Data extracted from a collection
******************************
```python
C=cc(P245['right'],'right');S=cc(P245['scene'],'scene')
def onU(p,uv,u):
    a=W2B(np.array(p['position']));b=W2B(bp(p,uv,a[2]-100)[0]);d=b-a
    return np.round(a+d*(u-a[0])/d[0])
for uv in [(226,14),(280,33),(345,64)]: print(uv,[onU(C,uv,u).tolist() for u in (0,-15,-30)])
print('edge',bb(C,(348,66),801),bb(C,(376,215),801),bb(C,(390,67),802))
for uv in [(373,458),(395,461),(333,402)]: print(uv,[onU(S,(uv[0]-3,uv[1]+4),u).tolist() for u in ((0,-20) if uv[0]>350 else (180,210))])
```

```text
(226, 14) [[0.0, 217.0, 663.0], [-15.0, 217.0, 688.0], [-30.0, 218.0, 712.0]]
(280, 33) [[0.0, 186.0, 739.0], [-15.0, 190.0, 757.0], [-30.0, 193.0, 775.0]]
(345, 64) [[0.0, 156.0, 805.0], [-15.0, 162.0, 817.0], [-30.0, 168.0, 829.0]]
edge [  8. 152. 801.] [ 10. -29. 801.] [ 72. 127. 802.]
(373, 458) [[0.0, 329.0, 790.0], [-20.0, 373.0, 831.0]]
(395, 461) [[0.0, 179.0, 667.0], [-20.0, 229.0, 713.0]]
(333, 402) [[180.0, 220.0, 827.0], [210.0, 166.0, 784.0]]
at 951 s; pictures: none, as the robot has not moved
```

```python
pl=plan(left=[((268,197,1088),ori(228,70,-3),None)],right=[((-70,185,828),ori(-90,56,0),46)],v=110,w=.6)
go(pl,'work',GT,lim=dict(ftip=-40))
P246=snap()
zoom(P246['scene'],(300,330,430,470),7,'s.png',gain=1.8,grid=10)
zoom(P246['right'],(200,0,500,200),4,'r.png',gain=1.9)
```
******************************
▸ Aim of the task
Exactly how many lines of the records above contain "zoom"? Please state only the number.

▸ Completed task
2